Researchers are now experimenting with stem cells—progenitor cells that can develop into many different types of tissue—to coax the bodies of a few individuals to heal themselves. Some of the most advanced clinical trials so far involve treating congestive heart disease and regrowing muscles in soldiers who were wounded in an explosion. But new developments are happening so quickly that investigators have come up with a new name—regenerative medicine—to describe the emerging field.

Many of the stem cells being studied are referred to as pluripotent, meaning they can give rise to any of the cell types in the body but they cannot give rise on their own to an entirely new body. (Only the earliest embryonic cells, which occur just after fertilization, can give rise to a whole other organism by themselves.) Other stem cells, such as the ones found in the adult body, are multipotent, meaning they can develop into a limited number of different tissue types.

One of the most common stem cell treatments being studied is a procedure that extracts a few stem cells from a person's body and grows them in large quantities in the laboratory—what scientists refer to as expanding the number of stem cells. Once a sufficient number have been produced in this manner, the investigators inject them back into the patient.

The bone marrow is a rich source of adult stem cells, containing both the hematopoietic stem cells that give rise to the various types of blood and the so-called mesenchymal cells, which can develop into bone, cartilage and fat. Mesenchymal cells are found in the bone marrow and various other places in the body, although whether all mesenchymal stem cells are truly interchangeable irrespective of origin is unclear.

Scientific American spoke with Mahendra Rao, director of the Center for Regenerative Medicine at the National Institutes of Health in Bethesda, Md., to get a sense of the sorts of new developments that might occur in regenerative medicine in the next five years or so.

[An edited transcript of the interview follows.]

 

Why is there so much excitement about regenerative medicine?
You could say that medicine up until now has been all about replacements. If your heart valve isn't working, you replace it with another valve, say from a pig. With regenerative medicine, you're treating the cause and using your own cells to perform the replacement. The hope is that by regenerating the tissue, you're causing the repairs to grow so that it's like normal.

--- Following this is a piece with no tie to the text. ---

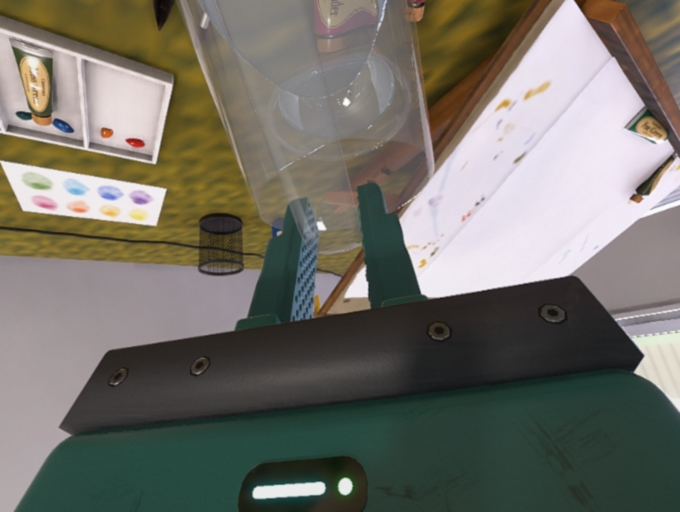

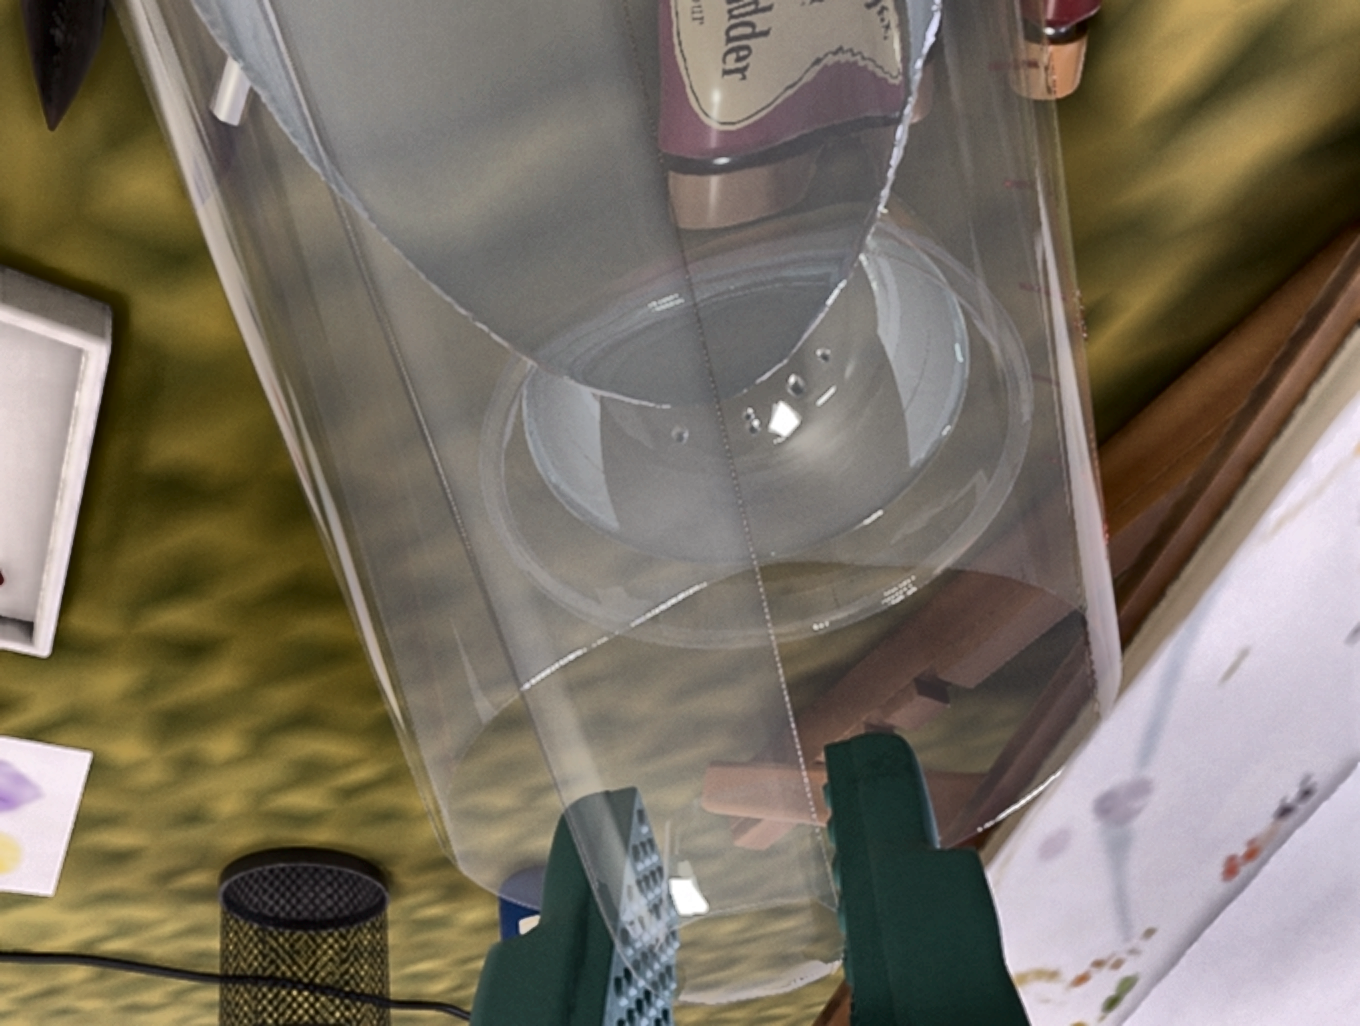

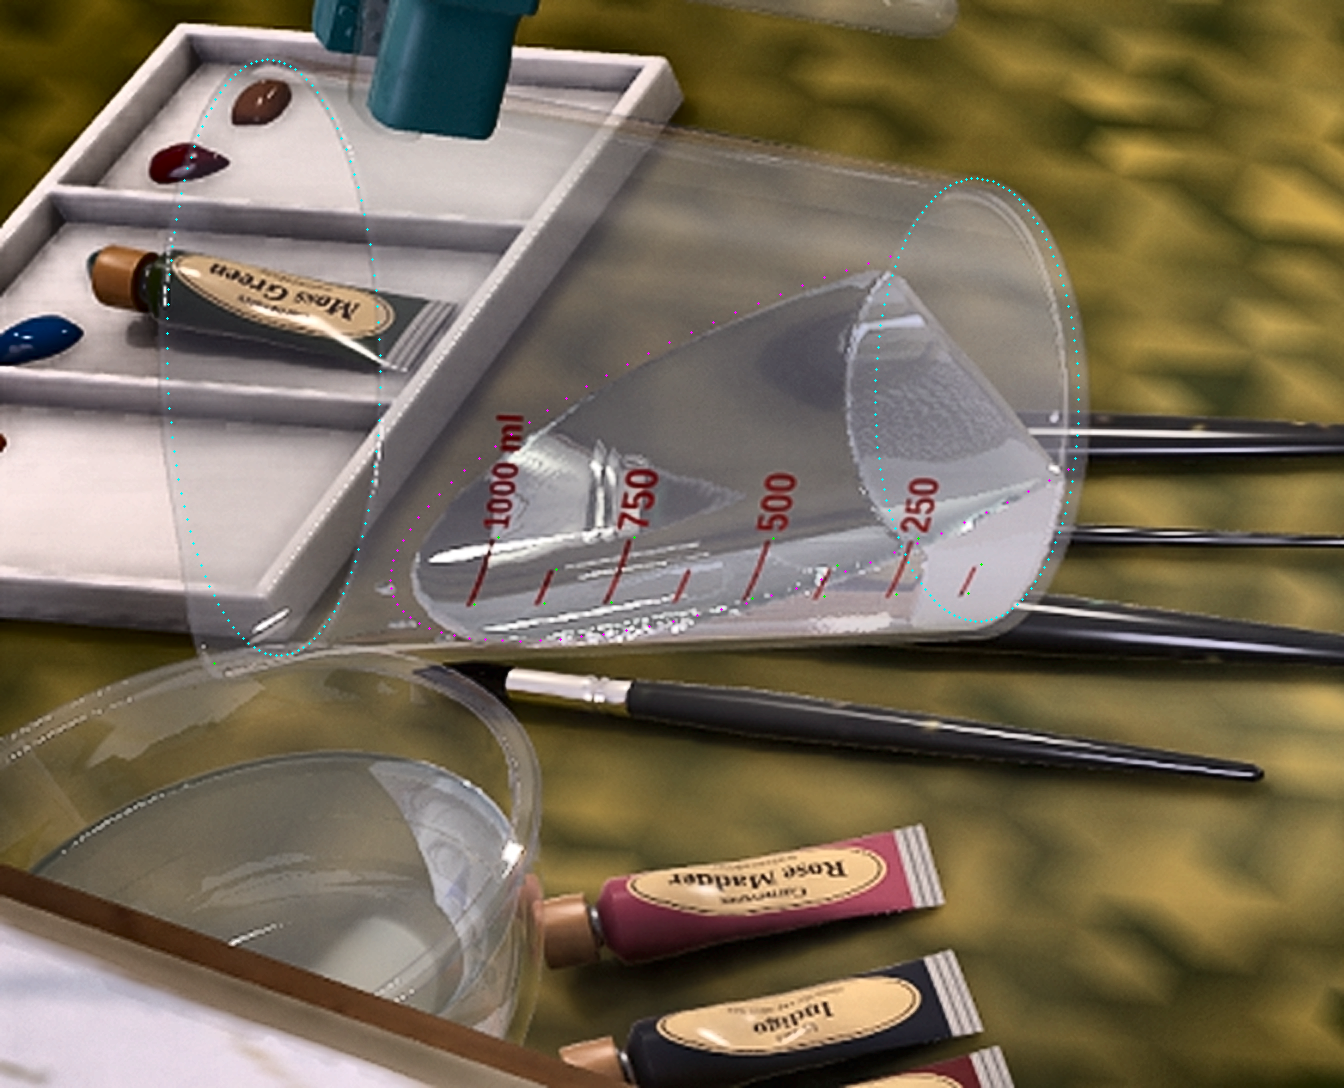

And research into regenerative medicine has been going at a pretty fast pace.
Yes, there have been a lot of novel breakthroughs in the past few years. It seems that things are moving relatively rapidly to true translation and clinical practice. When you think about it, it usually takes 10 to 14 years to bring a drug to market. Well, the entire field of pluripotent stem cells is 14 or 15 years old. And yet, in those 15 years there are already clinical trials in place.

And if you include the non-pluripotent cells, then there are already five or six products in the U.S. and other countries. There's Provenge [for prostate cancer], Appligraf [to treat diabetic foot ulcers], Carticel [to replace knee cartilage], Gintuit [to promote healing after gum surgery] and Fibrocell is replacing fibroblasts.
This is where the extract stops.